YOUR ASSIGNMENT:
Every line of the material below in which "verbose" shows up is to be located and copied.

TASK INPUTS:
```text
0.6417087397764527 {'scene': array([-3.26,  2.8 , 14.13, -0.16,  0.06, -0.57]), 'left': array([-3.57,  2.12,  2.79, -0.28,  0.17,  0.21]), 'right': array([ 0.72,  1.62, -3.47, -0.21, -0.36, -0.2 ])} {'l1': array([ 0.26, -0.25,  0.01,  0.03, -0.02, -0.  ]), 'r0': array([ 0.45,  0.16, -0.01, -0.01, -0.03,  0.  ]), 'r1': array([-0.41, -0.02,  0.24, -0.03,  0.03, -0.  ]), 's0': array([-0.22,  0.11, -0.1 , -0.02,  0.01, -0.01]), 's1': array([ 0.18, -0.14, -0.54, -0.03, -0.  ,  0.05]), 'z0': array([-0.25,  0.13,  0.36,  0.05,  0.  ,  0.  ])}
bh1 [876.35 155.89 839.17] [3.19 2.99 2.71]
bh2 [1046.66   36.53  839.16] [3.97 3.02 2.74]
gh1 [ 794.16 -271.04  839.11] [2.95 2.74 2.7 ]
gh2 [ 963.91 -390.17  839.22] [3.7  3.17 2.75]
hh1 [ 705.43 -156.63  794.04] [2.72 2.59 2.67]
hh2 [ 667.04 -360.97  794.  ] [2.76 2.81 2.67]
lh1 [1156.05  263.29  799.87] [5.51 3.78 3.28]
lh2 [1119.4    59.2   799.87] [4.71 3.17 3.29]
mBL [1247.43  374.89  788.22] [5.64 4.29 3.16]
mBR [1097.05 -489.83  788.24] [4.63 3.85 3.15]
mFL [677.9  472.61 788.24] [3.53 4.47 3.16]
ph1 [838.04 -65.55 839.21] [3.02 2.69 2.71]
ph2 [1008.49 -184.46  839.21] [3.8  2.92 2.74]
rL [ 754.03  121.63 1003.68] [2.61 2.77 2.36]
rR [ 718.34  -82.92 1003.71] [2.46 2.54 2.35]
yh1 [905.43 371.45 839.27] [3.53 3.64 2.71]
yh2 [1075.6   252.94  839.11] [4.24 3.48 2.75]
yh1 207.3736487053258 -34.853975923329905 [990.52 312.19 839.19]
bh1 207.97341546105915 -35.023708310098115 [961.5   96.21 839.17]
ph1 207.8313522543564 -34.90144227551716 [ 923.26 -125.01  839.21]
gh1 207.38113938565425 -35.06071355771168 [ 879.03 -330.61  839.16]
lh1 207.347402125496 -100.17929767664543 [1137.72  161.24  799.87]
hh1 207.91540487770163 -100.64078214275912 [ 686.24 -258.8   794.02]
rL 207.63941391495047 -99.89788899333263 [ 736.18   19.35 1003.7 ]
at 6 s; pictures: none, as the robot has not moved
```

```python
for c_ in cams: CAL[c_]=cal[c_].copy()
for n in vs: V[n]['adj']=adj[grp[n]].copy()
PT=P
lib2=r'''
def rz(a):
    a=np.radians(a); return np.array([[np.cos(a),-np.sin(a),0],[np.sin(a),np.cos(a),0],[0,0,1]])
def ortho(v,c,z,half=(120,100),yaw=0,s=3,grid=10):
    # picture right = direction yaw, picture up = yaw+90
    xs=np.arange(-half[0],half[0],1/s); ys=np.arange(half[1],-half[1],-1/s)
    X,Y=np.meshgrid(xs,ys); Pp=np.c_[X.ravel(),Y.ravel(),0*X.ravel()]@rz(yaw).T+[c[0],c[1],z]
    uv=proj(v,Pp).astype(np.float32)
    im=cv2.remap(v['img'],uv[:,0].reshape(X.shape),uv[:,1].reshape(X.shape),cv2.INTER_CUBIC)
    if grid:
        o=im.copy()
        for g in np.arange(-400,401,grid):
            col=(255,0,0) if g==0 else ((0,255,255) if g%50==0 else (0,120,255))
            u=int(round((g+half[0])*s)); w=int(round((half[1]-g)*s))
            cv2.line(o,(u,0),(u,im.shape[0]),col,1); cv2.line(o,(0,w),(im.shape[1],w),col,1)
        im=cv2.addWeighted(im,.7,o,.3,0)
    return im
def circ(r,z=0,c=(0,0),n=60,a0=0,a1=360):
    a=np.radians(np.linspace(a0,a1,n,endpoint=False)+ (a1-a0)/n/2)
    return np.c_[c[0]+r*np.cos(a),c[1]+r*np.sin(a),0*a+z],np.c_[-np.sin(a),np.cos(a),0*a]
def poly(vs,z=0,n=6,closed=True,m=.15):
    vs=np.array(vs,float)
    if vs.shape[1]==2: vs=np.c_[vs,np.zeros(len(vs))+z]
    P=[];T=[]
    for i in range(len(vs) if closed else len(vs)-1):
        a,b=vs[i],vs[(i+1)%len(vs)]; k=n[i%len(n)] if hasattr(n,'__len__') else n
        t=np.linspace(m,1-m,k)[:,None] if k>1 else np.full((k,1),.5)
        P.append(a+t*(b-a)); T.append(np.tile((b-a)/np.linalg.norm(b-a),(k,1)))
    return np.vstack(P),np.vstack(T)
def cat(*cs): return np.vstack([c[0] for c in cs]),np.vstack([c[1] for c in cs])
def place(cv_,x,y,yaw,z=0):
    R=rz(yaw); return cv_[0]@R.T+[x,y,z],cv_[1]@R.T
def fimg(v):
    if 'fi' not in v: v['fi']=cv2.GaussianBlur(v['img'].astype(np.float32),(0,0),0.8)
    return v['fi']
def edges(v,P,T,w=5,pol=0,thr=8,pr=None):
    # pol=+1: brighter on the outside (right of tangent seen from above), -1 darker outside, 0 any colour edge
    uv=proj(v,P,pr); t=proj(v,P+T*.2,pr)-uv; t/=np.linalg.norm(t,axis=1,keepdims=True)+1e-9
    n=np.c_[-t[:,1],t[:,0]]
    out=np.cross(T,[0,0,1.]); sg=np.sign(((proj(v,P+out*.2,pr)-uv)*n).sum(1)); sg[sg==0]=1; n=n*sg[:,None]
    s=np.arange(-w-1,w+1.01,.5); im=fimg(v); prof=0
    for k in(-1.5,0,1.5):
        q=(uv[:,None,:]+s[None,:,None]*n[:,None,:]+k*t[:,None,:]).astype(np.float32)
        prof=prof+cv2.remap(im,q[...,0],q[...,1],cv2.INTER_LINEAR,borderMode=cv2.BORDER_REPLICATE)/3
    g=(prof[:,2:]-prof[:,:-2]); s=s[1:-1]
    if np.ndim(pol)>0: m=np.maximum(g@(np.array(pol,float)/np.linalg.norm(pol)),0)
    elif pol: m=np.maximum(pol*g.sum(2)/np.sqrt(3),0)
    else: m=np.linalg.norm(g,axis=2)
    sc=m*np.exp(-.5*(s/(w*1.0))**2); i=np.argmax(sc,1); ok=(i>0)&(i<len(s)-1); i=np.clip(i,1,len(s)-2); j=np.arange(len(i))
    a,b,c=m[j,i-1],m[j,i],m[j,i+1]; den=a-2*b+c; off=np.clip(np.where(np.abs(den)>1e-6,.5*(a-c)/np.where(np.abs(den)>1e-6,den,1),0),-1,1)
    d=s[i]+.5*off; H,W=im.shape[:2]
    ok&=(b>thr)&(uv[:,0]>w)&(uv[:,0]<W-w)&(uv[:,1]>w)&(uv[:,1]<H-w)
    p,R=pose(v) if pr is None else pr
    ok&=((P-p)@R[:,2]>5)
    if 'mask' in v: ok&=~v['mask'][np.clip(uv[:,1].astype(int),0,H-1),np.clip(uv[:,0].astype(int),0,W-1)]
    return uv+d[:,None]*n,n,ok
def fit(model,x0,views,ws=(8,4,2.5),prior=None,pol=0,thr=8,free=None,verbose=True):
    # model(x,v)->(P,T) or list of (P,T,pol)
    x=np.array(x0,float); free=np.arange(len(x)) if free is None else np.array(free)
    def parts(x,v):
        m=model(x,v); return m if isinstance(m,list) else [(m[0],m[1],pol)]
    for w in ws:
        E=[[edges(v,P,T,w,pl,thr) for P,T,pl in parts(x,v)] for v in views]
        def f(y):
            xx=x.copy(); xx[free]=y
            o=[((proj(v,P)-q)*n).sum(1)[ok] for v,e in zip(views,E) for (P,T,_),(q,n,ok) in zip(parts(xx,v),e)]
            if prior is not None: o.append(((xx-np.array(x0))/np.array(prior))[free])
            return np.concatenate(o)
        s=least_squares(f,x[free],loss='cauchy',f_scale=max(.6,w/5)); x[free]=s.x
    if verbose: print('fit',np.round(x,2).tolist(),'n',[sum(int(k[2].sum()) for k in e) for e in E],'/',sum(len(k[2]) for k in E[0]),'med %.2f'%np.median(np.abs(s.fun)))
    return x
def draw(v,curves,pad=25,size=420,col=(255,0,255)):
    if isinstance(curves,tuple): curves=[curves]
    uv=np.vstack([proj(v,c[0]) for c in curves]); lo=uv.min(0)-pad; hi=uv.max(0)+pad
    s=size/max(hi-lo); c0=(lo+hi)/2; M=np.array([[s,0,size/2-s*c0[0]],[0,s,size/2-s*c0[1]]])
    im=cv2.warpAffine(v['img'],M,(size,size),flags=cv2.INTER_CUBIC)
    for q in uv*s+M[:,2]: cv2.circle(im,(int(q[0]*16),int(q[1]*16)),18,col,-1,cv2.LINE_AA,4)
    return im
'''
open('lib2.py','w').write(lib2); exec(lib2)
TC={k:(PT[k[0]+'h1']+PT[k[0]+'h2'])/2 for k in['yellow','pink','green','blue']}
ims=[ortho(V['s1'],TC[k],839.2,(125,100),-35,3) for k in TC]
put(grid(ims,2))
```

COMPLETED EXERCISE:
def fit(model,x0,views,ws=(8,4,2.5),prior=None,pol=0,thr=8,free=None,verbose=True):
    if verbose: print('fit',np.round(x,2).tolist(),'n',[sum(int(k[2].sum()) for k in e) for e in E],'/',sum(len(k[2]) for k in E[0]),'med %.2f'%np.median(np.abs(s.fun)))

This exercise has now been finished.